Hi again,
The simplest explanation of an inflection point is that it is a point where the graph changes from concave upward to concave downward or vice versa.
The simplest explanation of the derivatives comes from simple motion of an object (like a projectile) where we have:
1. distance s
2. velocity ds/dt (first derivative of distance with time)
3. acceleration d^2s/dt^2 (second derivative of distance with time)
4. jerk or jolt d^3s/dt^3 (third derivative of distance with time.
5. I read jounce is the fourth derivative.
and it is easiest to think of the higher derivative as just being the change in the next lower derivative, so the jerk is just the change in acceleration with time. The acceleration of course makes the velocity change, just like the velocity makes the distance change. If you look at a derivative and then the next one just below the very next one such as acceleration and distance, it becomes a little more difficult but then you can think of it as the acceleration is making the distance change faster and faster as time progresses (assuming a positive value).
And the functional outlook is similar too, for example the third derivative will tell us about the inflection points in the velocity, similar to how the second derivative tells us about the inflection points in the distance.

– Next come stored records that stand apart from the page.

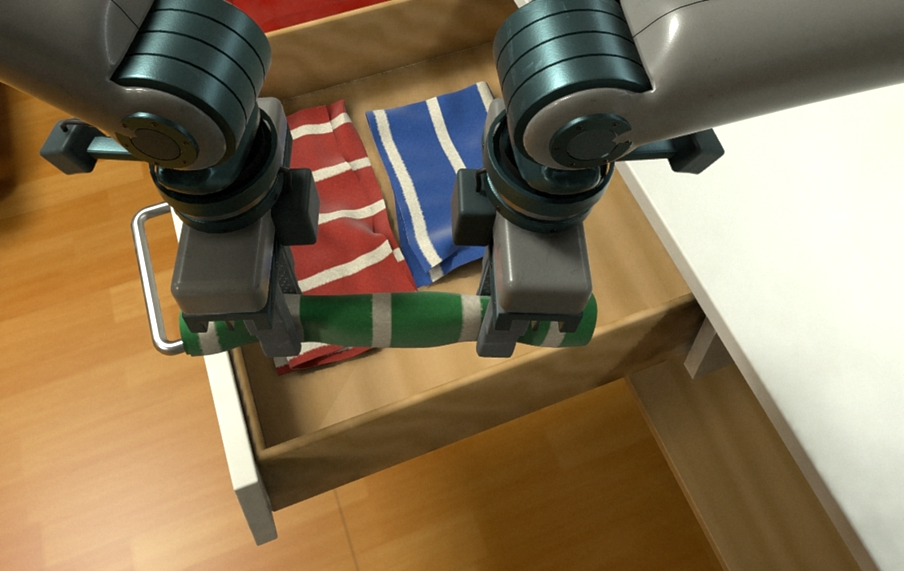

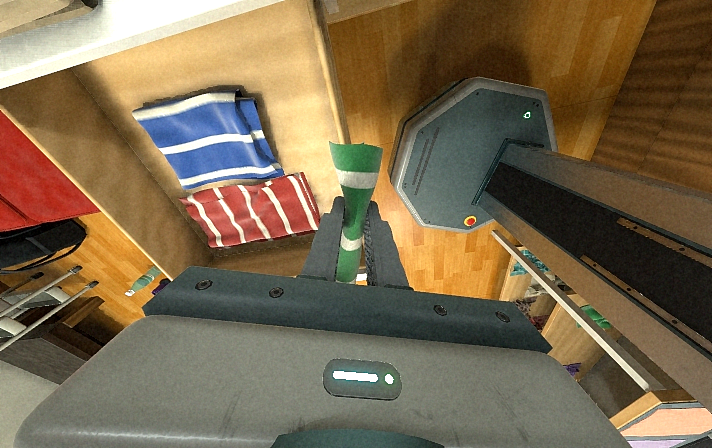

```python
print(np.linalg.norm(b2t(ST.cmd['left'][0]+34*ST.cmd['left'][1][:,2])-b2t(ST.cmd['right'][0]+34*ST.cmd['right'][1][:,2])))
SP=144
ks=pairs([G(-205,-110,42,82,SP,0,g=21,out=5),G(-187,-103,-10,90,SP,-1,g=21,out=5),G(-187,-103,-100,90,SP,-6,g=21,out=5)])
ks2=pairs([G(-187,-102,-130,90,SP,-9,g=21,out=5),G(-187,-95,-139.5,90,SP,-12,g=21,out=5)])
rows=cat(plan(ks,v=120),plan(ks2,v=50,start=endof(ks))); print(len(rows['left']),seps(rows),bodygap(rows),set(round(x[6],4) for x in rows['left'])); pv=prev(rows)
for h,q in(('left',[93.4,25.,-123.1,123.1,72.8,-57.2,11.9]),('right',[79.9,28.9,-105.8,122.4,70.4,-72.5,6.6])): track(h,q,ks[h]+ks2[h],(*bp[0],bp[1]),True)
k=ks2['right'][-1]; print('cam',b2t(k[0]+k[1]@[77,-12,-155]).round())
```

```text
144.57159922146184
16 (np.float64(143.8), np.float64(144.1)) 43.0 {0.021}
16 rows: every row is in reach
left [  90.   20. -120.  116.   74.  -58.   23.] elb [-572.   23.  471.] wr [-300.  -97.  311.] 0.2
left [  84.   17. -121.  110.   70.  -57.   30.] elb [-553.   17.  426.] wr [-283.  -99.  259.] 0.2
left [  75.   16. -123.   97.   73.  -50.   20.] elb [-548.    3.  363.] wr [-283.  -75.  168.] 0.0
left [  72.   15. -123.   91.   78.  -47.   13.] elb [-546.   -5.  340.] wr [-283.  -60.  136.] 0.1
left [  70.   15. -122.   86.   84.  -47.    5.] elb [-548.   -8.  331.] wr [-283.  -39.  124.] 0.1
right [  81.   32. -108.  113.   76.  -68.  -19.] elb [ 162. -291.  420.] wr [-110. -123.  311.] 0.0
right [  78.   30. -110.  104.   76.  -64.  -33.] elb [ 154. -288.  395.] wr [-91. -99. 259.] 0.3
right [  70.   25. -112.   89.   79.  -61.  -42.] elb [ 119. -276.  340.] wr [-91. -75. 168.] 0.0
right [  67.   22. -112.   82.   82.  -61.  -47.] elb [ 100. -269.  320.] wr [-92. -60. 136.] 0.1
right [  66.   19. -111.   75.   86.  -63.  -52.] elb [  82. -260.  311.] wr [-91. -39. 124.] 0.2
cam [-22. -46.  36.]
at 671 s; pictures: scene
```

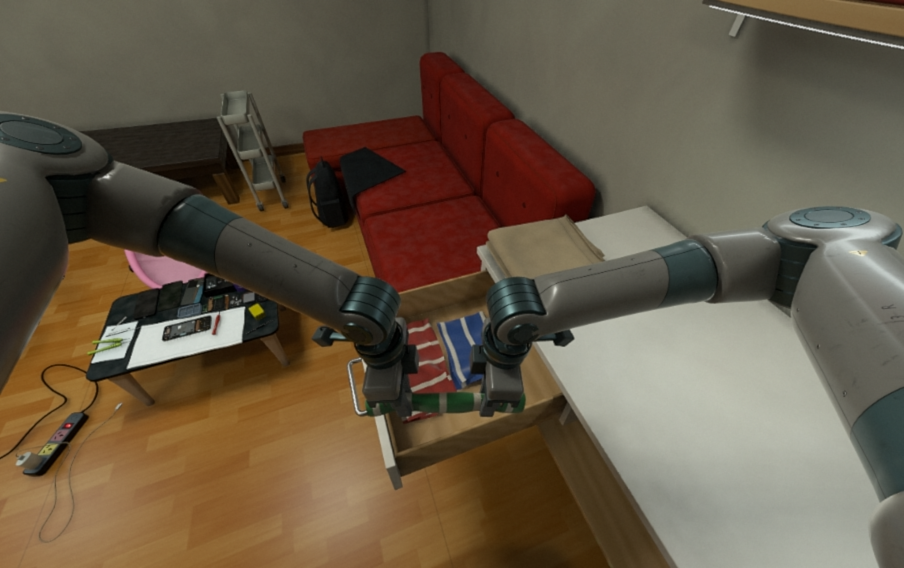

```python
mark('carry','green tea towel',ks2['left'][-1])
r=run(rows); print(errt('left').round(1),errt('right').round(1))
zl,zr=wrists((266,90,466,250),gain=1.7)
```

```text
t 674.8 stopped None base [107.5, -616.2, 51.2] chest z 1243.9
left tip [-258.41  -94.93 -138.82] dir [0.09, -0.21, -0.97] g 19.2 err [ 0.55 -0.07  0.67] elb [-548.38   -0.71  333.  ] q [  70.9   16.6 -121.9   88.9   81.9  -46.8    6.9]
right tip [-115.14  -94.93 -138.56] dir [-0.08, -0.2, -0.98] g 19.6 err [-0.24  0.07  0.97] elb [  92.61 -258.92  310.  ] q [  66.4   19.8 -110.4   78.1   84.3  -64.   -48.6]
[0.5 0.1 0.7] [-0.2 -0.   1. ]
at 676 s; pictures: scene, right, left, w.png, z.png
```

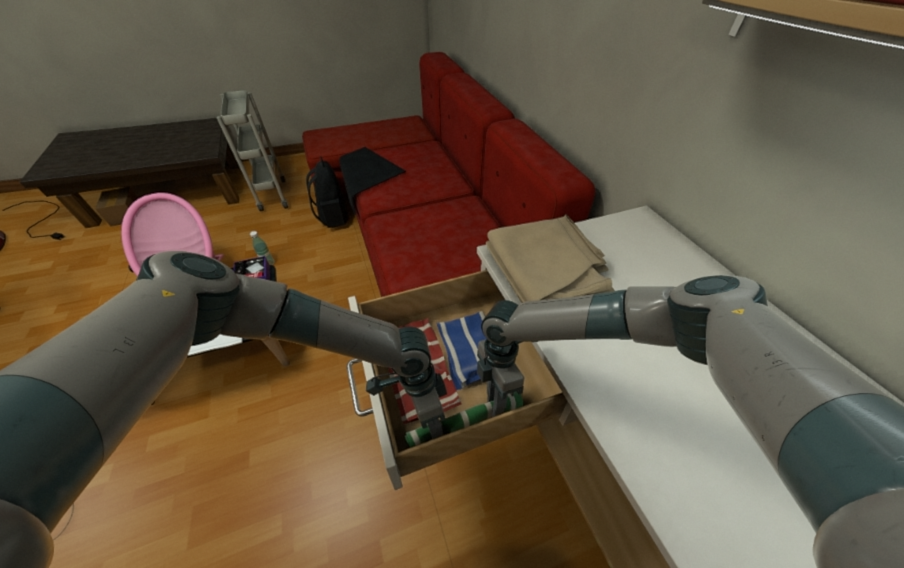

You can then start to link up to something like F=ma, where if we have a constant acceleration and constant mass this means we are pushing on an object with a constant force and it is moving through space, but since acceleration is the first derivative of velocity, it's the slope of the velocity so if it is positive then the graph of the velocity is increasing, which means the object is going faster and faster. If we add a jerk, the object will go faster than faster-and-faster because a will increase (even with constant jerk).
When you look at these derivatives in terms of distance in the motion, it starts to make a lot of sense.
Oh yeah, if you want to fully explain "the point where the tangent meets the curve", we can start with a curve that is first concave downward and then later some time changes to concave upward.
As we start at the left side of the curve, we can track the tangent to that curve and we see slope getting less and less positive, until it reaches the peak and then it is zero, then continues to get less and less positive, but only up to the inflection point where "the tangent meets the curve" and then the slope starts to get more and more negative. The tangent runs into the curve (at a very local point) because the tangent is straight and even a small distance away it intersects the curve itself. It never intersects the curve (locally) before or after again that unless it hits another inflection point.
If a car were traveling along the path of the curve, it would be constantly turning right but then once it hit the inflection point it would have to start turning left or it would run off the road. So from an intrinsic point of view, it's when the intrinsic angle changes polarity.